DIKSIA.COM - JAKARTA, Mantan Pejabat Pembuat Komitmen (PPK) Sekretariat Jenderal Kementerian Dalam Negeri (Kemendagri), Dudy Jocom didakwa melakukan tindak pidana korupsi terkait pembangunan Institut Pemerintahan Dalam Negeri (IPDN). Bangunan.
Tuduhan dugaan korupsi terhadap Dudy terdiri atas pembangunan tiga gedung IPDN, yakni di Kabupaten Rokan Hilir, Provinsi Riau, Kabupaten Minahasa, Provinsi Sulawesi Utara, dan Kabupaten Agam, Provinsi Sumatera Barat.
Dari ketiga proyek tersebut, Dudy mendapatkan “fee” yang berbeda-beda.
Dalam proyek Gedung IPDN Rokan Hilir, ia menerima 5 persen dari nilai kontrak, yakni Rp. 4,4 miliar. Dia menyebut uang ini sebagai “arranger fee” dari mitra proyek.
“Tergugat meminta realisasi Arranger Fee sebesar 6 persen dari nilai kontrak. Atas permintaan tersebut, Budi Rahmat Kurniawan (General Manager Divisi Gedung PT Hutama Karya) meminta agar Tergugat menurunkan Arranger Fee menjadi 2% dari nilai kontrak, namun Tergugat tidak menyetujui hal tersebut hingga akhirnya disepakati nilai Arranger Fee sebesar 5% dari nilai kontrak atau Rp4.498.678.412,” ujar jaksa KPK dalam persidangan di Pengadilan Tipikor pada Pengadilan Negeri Jakarta Pusat, Senin (31/7/2023).

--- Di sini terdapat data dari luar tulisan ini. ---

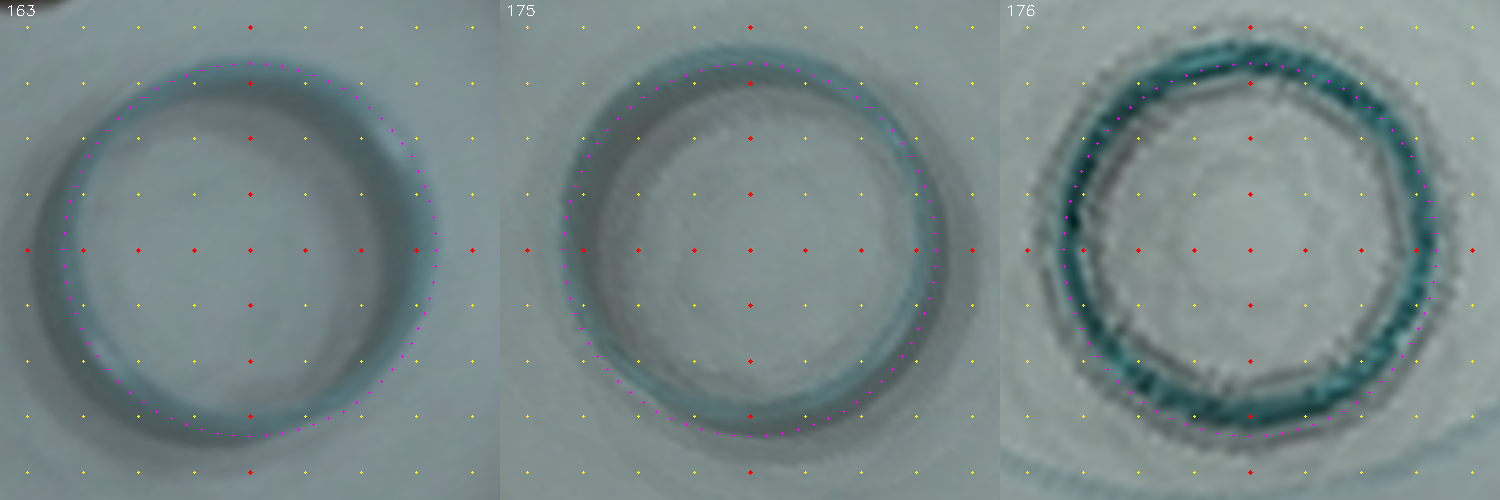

Dari tindak korupsi dalam proyek ini, negara diperkirakan dirugikan hingga Rp 22,1 miliar.
Kemudian selama pembangunan Gedung IPDN Minahasa, Dudy ditugasi memungut “commitment fee” dari mitra proyek.
Untuk memenuhi permintaan komitmen fee, mitra juga melakukan markup atau inflasi harga sebesar Rp13,4 miliar.
Dari aksi tersebut, negara ditaksir dirugikan Rp 19,7 miliar.
“Akibat perbuatan Terdakwa bersama Dono Purwoko (Senior Manager Marketing Divisi Gedung PT Hutama Karya) ini mengakibatkan kerugian keuangan negara sebesar Rp 19.749.384.767,24,” kata JPU.
Adapun untuk pembangunan Gedung IPDN Gowa, Dudy dijerat dengan “fee” sebesar Rp 500 juta.
Uang itu ia peroleh dari rekanan, yakni PT Waskita Karya, dengan cara mendatangkan subkontraktor fiktif.
“Atas permintaan uang Terdakwa, Tukijo (Kepala Gedung Unit 2) menyiapkan uang sebesar Rp 500.000.000,- yang bersumber dari pengembalian uang subkontrak fiktif dari PT Cahaya Teknindo Majumandiri sekitar bulan Desember 2011 atau Januari 2012,” ungkap sang jaksa.